Nellie Bly, Marguerite Higgins, Ethel L. Payne, and Ida M. Tarbell
FORT WORTH, Texas, Sept. 14 /PRNewswire/ -- The U.S. Postal Service today
honored four accomplished female journalists, Nellie Bly, Marguerite Higgins,
Ethel L. Payne and Ida M. Tarbell, with the issuance of 37-cent commemorative
postage stamps.
A special ceremony marking the stamps first day of issue was held this
morning, during the National Convention of the Society of Professional
Journalists Sunshine and First Amendment Awards breakfast in Fort Worth.

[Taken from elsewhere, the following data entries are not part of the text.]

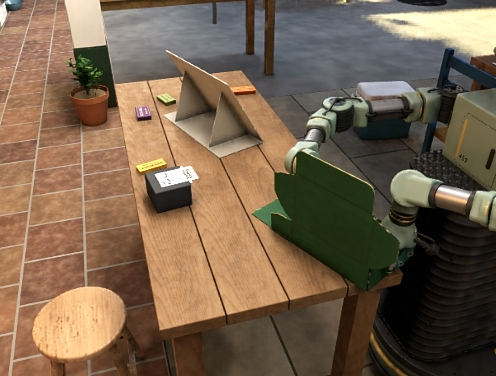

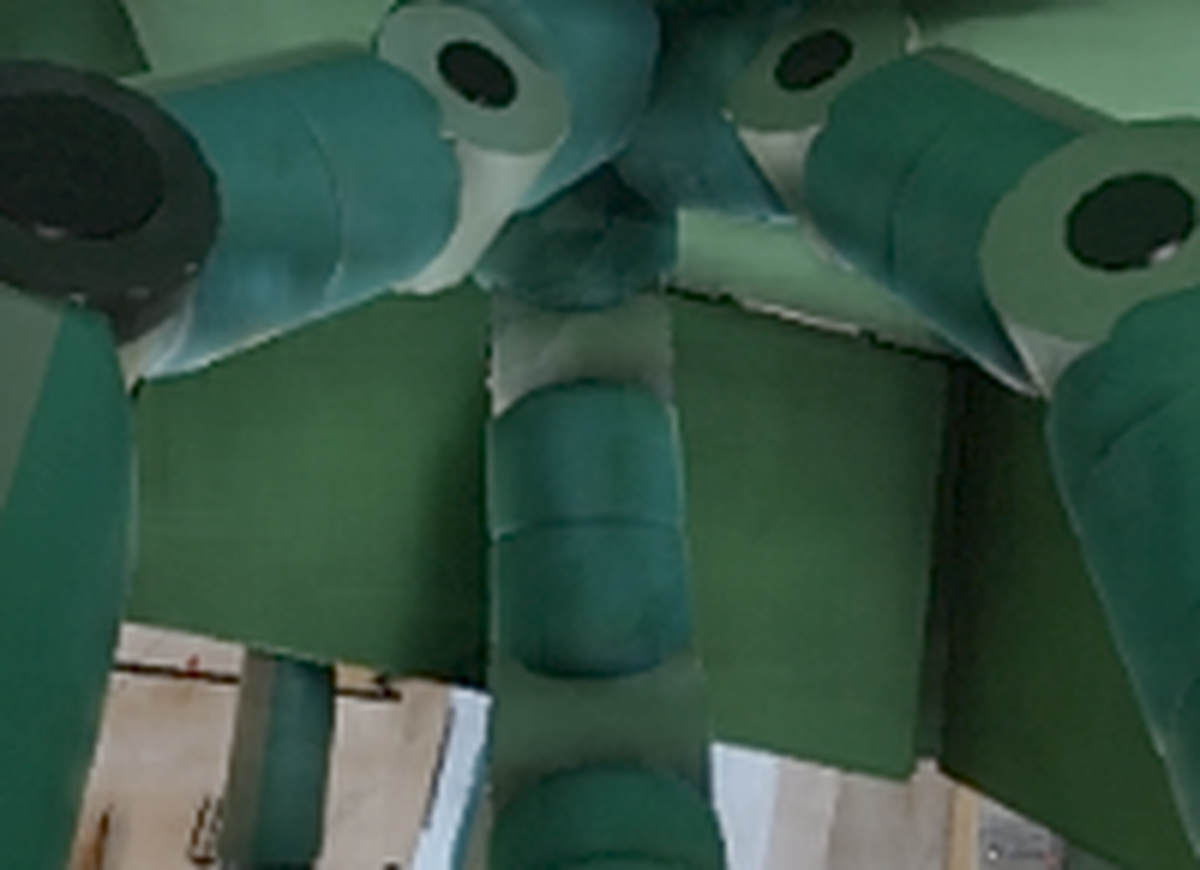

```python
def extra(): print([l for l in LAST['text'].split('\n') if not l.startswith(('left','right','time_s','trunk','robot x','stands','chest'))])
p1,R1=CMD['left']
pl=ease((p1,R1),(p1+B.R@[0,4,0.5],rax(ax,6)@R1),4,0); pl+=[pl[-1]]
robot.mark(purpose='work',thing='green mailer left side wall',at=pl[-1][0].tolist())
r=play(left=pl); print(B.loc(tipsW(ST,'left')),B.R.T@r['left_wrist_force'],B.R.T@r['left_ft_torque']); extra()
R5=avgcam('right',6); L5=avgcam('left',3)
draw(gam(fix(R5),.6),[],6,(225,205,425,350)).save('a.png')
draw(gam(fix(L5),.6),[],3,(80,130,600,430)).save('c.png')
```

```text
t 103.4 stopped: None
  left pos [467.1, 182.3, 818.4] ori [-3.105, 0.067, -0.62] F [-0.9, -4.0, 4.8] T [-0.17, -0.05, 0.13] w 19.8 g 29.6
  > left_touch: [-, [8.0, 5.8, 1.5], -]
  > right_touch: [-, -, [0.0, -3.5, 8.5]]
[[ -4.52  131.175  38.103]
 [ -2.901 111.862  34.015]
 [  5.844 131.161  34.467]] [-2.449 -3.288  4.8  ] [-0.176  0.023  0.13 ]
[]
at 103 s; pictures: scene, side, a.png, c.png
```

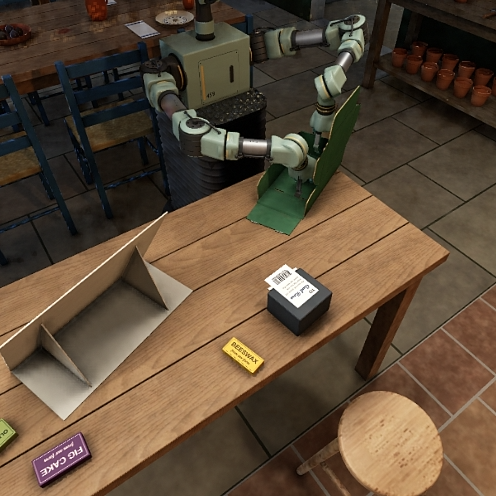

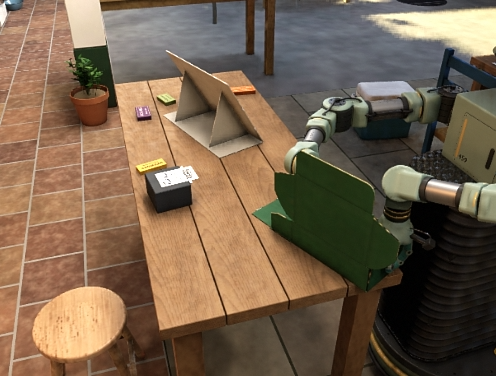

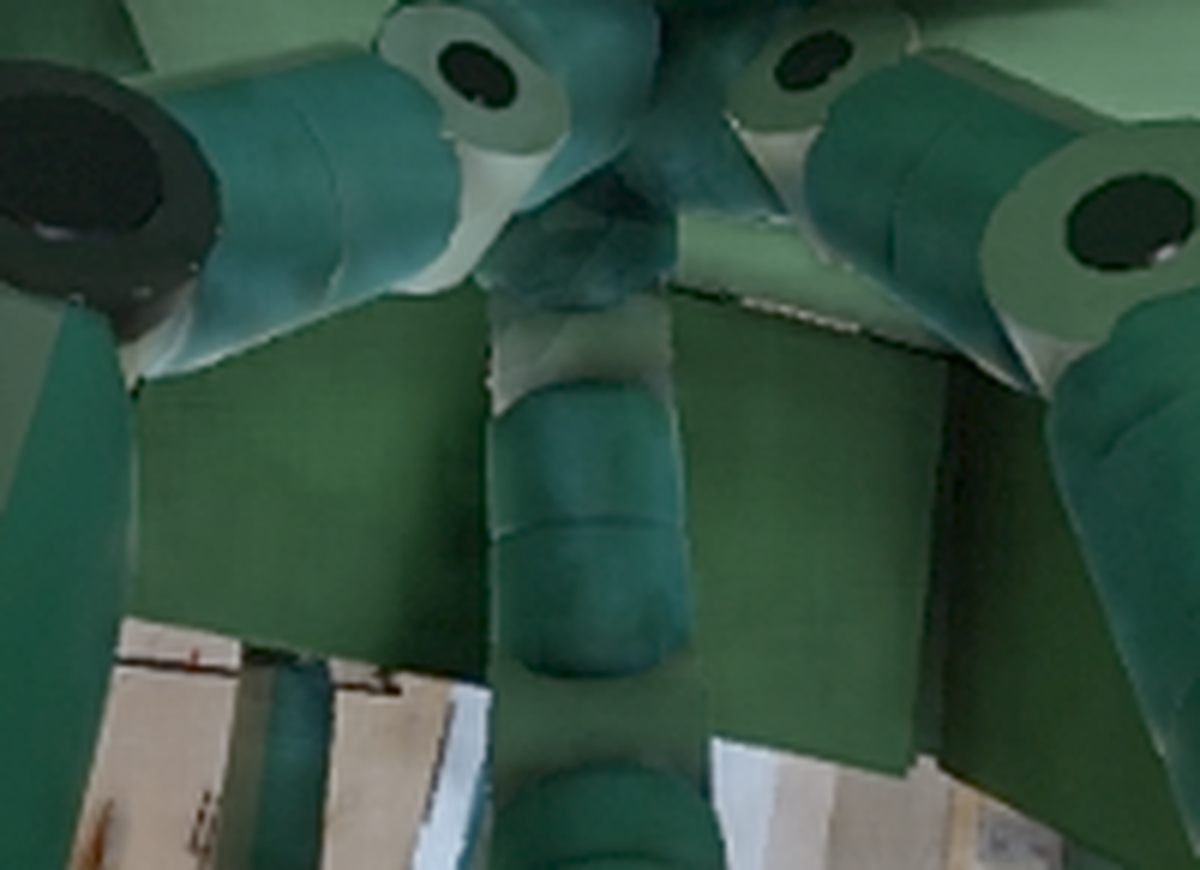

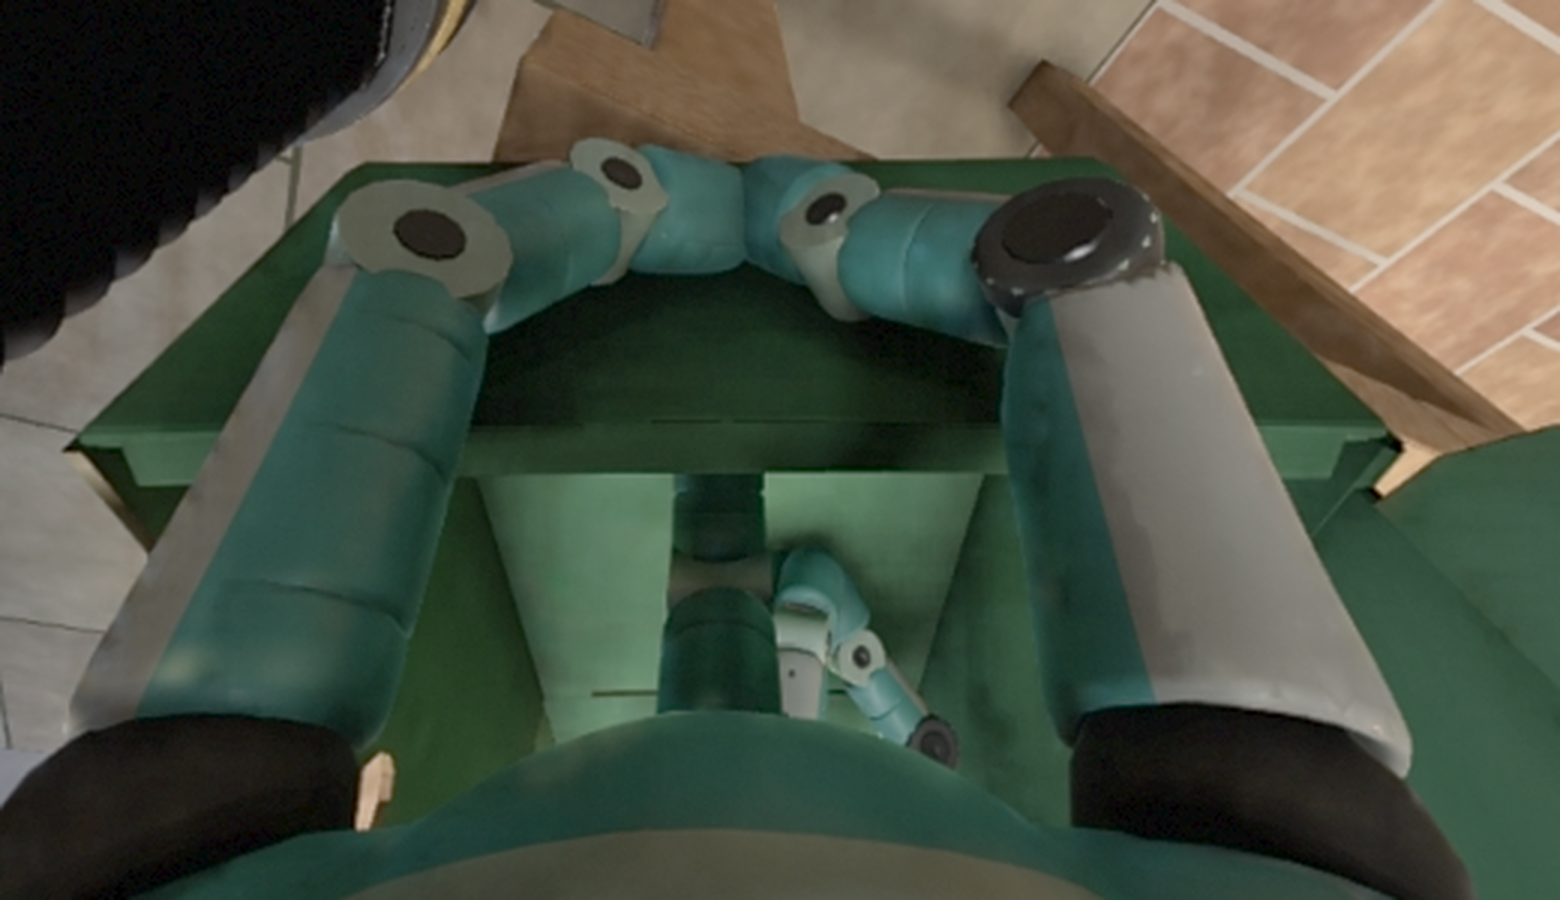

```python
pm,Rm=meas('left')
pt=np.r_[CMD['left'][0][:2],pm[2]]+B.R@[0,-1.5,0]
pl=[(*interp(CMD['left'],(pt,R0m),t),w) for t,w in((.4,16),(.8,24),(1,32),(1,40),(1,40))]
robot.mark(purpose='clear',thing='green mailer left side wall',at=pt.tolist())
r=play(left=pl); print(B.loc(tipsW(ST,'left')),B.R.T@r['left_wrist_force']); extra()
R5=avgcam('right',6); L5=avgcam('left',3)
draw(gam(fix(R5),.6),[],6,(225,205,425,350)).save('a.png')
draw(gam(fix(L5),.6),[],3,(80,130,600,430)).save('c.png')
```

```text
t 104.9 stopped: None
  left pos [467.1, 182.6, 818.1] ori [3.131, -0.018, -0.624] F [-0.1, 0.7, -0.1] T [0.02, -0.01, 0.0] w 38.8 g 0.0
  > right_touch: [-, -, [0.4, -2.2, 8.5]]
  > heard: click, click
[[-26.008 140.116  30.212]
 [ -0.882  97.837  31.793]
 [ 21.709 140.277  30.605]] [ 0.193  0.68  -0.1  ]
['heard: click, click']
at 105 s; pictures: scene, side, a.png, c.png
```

The Women in Journalism stamps are available today at Fort Worth Post
Offices and will be available starting Monday at post offices across the
country.
"The Women in Journalism stamps evoke the free and creative spirit of the
United States," said Francia G. Smith, Vice President and Consumer Advocate
for the Postal Service, who dedicated the stamps. "We're sure these stamps
will be very popular with our customers and stamp collectors, as well as all
those who value the landmark accomplishments of women in our society and the
great journalists throughout history."
Joining Smith at the first day of issue ceremony were Helen Thomas,
columnist for the Hearst Newspapers; Al Cross, President, Society of
Professional Journalists (SPJ); Rena Pederson, Editor-At-Large, Dallas Morning
News; and Michael S. Flores, Fort Worth's District Manager. Honored guests
included John Vallie, Postmaster, Fort Worth.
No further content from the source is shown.